Buongiorno!
Il
libro di oggi è nuovamente un thriller e narra la storia di una psicologa
forense che collabora con la polizia nella unità delitti irrisolti (una specie
di cold case, se vogliamo fare un paragone con il piccolo schermo), e in questa
collaborazione si imbatterà in un caso in realtà fresco e anche attuale. Il
titolo è “Ossa fredde” mentre l’autrice A. J. Cross, anch’essa
psicologa forense.
psicologa forense.
Mi
sembra importante sottolineare, in prima battuta, che è sicuramente un libro
che attira e ha attirato la mia attenzione sotto diversi punti di vista: il
primo è la presenza della psicologa e della psicologia all’interno della
polizia nell’ambito investigativo. Tratta poi un altro argomento interessante
che è quello del delitto ripetuto su base psicologica/psichiatrica, cui spesso
si fa riferimento quando si parla di serial killer. Infine c’è l’aspettativa di
vedere un romanzo che approfondisca in modo efficace e realistico questi due
aspetti insieme, aspettativa derivata dal fatto che l’autrice ricopre la
medesima professione della protagonista.
Per
quanto riguarda lo stile, si può dire che è il solito stile da giallo/thriller:
niente descrizioni lunghe o brillanti, niente di poetico, semplicemente un
racconto descrittivo fatto dopo fatto, condito di considerazioni fatte dalla
protagonista ed una storia amorosa complessa, con un bel triangolo, che non può
mai mancare.
Passando
ai personaggi della storia si possono riconoscere i grandi classiconi, le
categorie tipiche: la bella psicologa intelligente e sveglia, razionale e con
uno spiccato senso della giustizia, il bel poliziotto muscoloso ed esperto di
armi che viene dall’America e fa il piacente, il poliziotto grasso e scontroso
e l’apprendista problematico, genio del computer. Il loro superiore è
un’incompetente e arrivista, che punta solo a fare carriera e non vuole che si
indaghi troppo approfonditamente sui suoi vecchi casi. Anche gli appartenenti
alla scientifica sono abbastanza classici come personaggi, prevalentemente nerd
o stronzi. La protagonista, anche se inizialmente aveva attirato la mia
simpatia, per la professione svolta e l’aspettativa, con il tempo e il
proseguire della storia risulta essere in realtà eccessivamente saccente e
comincia a divenire irritante.
In
particolare si contraddice nelle teorie e nei pensieri, inoltre trovo che non
sia descritta molto bene la parte in cui lei comincia a collegare i pezzi del
puzzle, fondamentale perché poi porterà alla soluzione del caso.

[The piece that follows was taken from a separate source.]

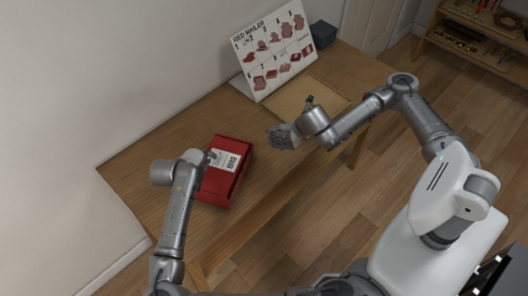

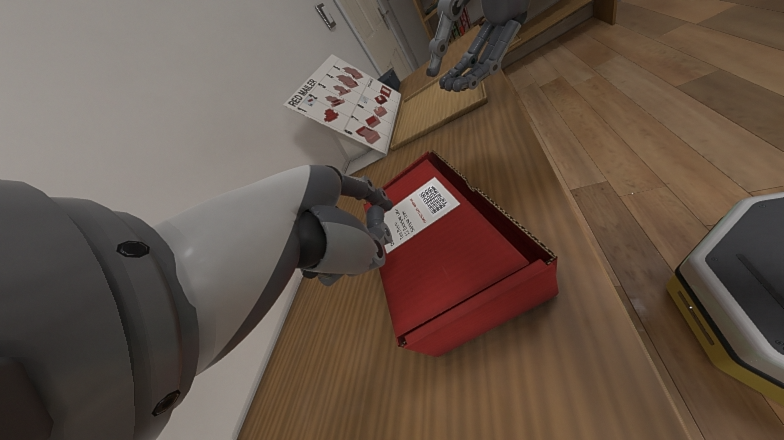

È chiaro che c’è
una differenza tra come una persona è a casa e come è al lavoro: un muratore a
casa non si mette a costruire muri e così anche lo psicologo a casa non si
comporta come tale con i familiari, ma ci sono contraddizioni nei suoi
ragionamenti. Diciamo che anche se si può trovare un riscontro con la realtà
esterna sono quei particolari che danno un po’ fastidio al lettore; ci sta che
il protagonista abbia dei difetti e commetta degli errori, ma in questo caso
c’è uno stacco troppo netto tra il ragionamento logico e professionale e gli
errori che commette nelle azioni che compie.
Non
mi è piaciuta, inoltre, la conclusione troppo rapida: la cattura e ciò che ha
portato la protagonista a scoprire la realtà dei crimini è durata sì e no tre
capitoli, capitoli brevi. Come se l’autrice avesse dedicato troppo poco tempo
alla parte finale rispetto a quella impiegata nel resto del romanzo.
Con
questo non voglio dire che il libro in sé non è godibile, ma lo classificherei un
classico thriller senza troppi fronzoli, senza grande suspense (se non per la
scomparsa improvvisa del gatto, unica parte veramente terrificante per me) qualcosa
che invece mi aspetto da un thriller che si rispetti.